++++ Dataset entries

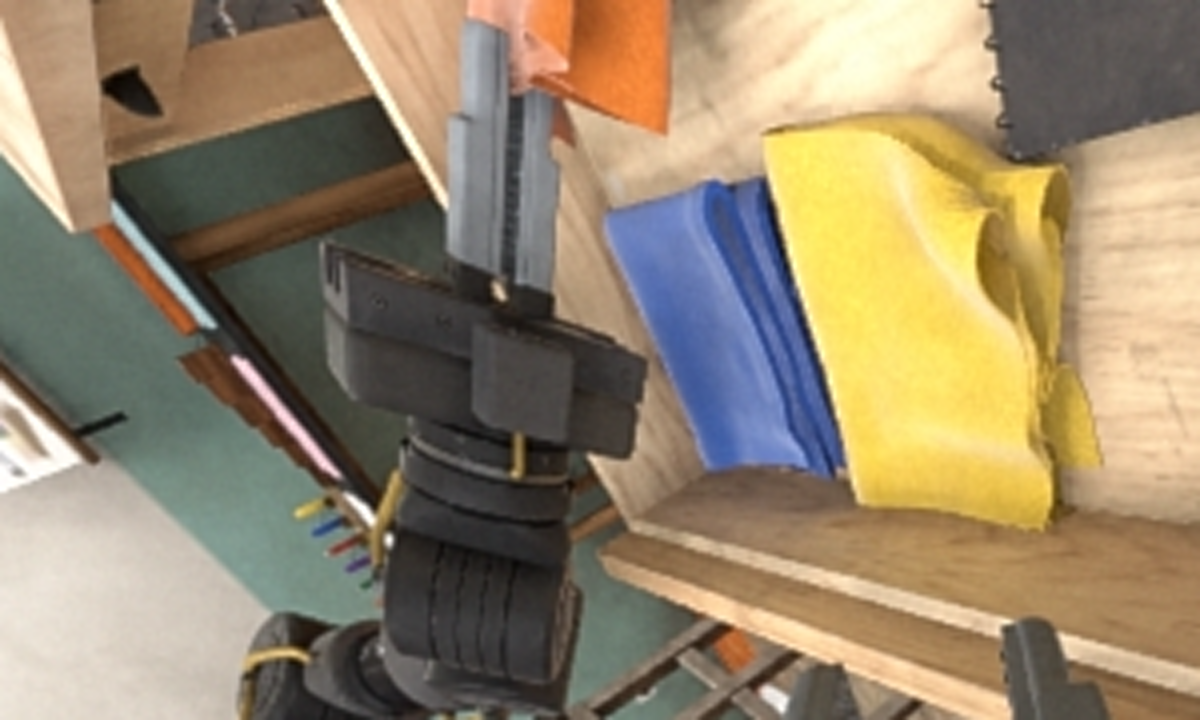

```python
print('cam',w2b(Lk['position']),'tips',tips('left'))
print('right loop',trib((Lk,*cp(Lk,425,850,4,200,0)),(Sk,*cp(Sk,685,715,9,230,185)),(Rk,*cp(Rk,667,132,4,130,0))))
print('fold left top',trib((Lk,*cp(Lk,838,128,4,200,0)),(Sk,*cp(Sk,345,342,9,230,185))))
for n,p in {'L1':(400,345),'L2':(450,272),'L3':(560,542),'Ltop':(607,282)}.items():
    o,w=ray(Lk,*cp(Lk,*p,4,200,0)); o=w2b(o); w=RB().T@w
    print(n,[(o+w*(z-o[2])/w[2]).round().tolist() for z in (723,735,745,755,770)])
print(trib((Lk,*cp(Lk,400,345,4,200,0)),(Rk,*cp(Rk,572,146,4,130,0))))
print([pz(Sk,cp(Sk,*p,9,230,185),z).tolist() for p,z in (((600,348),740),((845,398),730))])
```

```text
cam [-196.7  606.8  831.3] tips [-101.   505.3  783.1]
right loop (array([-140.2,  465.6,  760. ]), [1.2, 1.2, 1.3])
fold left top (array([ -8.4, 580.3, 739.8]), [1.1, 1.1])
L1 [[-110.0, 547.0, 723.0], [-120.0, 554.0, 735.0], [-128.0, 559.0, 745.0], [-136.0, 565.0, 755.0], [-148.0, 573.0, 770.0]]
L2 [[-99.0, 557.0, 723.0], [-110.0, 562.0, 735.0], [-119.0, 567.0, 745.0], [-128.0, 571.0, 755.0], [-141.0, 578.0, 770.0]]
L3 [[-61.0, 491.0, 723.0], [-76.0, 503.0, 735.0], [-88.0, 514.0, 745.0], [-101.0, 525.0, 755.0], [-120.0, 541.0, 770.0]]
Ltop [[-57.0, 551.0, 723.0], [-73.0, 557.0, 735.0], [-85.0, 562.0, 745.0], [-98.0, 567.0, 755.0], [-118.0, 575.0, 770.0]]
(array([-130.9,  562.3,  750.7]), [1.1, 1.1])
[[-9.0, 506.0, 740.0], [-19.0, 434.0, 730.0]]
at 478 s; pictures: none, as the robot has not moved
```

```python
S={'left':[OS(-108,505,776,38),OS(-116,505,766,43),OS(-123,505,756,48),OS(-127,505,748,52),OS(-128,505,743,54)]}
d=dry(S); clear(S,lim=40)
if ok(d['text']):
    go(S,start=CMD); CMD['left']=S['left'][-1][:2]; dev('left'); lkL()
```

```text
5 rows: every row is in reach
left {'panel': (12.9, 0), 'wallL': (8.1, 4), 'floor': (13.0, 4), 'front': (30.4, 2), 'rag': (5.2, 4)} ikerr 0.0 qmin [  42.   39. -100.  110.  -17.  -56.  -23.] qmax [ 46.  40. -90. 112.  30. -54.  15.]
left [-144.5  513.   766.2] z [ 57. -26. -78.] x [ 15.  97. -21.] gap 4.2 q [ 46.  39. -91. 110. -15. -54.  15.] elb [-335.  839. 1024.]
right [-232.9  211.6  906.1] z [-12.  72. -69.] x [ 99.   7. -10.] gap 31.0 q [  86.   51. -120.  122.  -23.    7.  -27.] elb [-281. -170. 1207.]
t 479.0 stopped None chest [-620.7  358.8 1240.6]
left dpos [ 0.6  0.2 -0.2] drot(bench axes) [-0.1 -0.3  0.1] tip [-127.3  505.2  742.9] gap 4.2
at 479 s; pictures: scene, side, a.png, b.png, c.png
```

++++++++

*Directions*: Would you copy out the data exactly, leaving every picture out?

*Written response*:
```python
print('cam',w2b(Lk['position']),'tips',tips('left'))
print('right loop',trib((Lk,*cp(Lk,425,850,4,200,0)),(Sk,*cp(Sk,685,715,9,230,185)),(Rk,*cp(Rk,667,132,4,130,0))))
print('fold left top',trib((Lk,*cp(Lk,838,128,4,200,0)),(Sk,*cp(Sk,345,342,9,230,185))))
for n,p in {'L1':(400,345),'L2':(450,272),'L3':(560,542),'Ltop':(607,282)}.items():
    o,w=ray(Lk,*cp(Lk,*p,4,200,0)); o=w2b(o); w=RB().T@w
    print(n,[(o+w*(z-o[2])/w[2]).round().tolist() for z in (723,735,745,755,770)])
print(trib((Lk,*cp(Lk,400,345,4,200,0)),(Rk,*cp(Rk,572,146,4,130,0))))
print([pz(Sk,cp(Sk,*p,9,230,185),z).tolist() for p,z in (((600,348),740),((845,398),730))])
```

```text
cam [-196.7  606.8  831.3] tips [-101.   505.3  783.1]
right loop (array([-140.2,  465.6,  760. ]), [1.2, 1.2, 1.3])
fold left top (array([ -8.4, 580.3, 739.8]), [1.1, 1.1])
L1 [[-110.0, 547.0, 723.0], [-120.0, 554.0, 735.0], [-128.0, 559.0, 745.0], [-136.0, 565.0, 755.0], [-148.0, 573.0, 770.0]]
L2 [[-99.0, 557.0, 723.0], [-110.0, 562.0, 735.0], [-119.0, 567.0, 745.0], [-128.0, 571.0, 755.0], [-141.0, 578.0, 770.0]]
L3 [[-61.0, 491.0, 723.0], [-76.0, 503.0, 735.0], [-88.0, 514.0, 745.0], [-101.0, 525.0, 755.0], [-120.0, 541.0, 770.0]]
Ltop [[-57.0, 551.0, 723.0], [-73.0, 557.0, 735.0], [-85.0, 562.0, 745.0], [-98.0, 567.0, 755.0], [-118.0, 575.0, 770.0]]
(array([-130.9,  562.3,  750.7]), [1.1, 1.1])
[[-9.0, 506.0, 740.0], [-19.0, 434.0, 730.0]]
at 478 s; pictures: none, as the robot has not moved
```

```python
S={'left':[OS(-108,505,776,38),OS(-116,505,766,43),OS(-123,505,756,48),OS(-127,505,748,52),OS(-128,505,743,54)]}
d=dry(S); clear(S,lim=40)
if ok(d['text']):
    go(S,start=CMD); CMD['left']=S['left'][-1][:2]; dev('left'); lkL()
```

```text
5 rows: every row is in reach
left {'panel': (12.9, 0), 'wallL': (8.1, 4), 'floor': (13.0, 4), 'front': (30.4, 2), 'rag': (5.2, 4)} ikerr 0.0 qmin [  42.   39. -100.  110.  -17.  -56.  -23.] qmax [ 46.  40. -90. 112.  30. -54.  15.]
left [-144.5  513.   766.2] z [ 57. -26. -78.] x [ 15.  97. -21.] gap 4.2 q [ 46.  39. -91. 110. -15. -54.  15.] elb [-335.  839. 1024.]
right [-232.9  211.6  906.1] z [-12.  72. -69.] x [ 99.   7. -10.] gap 31.0 q [  86.   51. -120.  122.  -23.    7.  -27.] elb [-281. -170. 1207.]
t 479.0 stopped None chest [-620.7  358.8 1240.6]
left dpos [ 0.6  0.2 -0.2] drot(bench axes) [-0.1 -0.3  0.1] tip [-127.3  505.2  742.9] gap 4.2
at 479 s; pictures: scene, side, a.png, b.png, c.png
```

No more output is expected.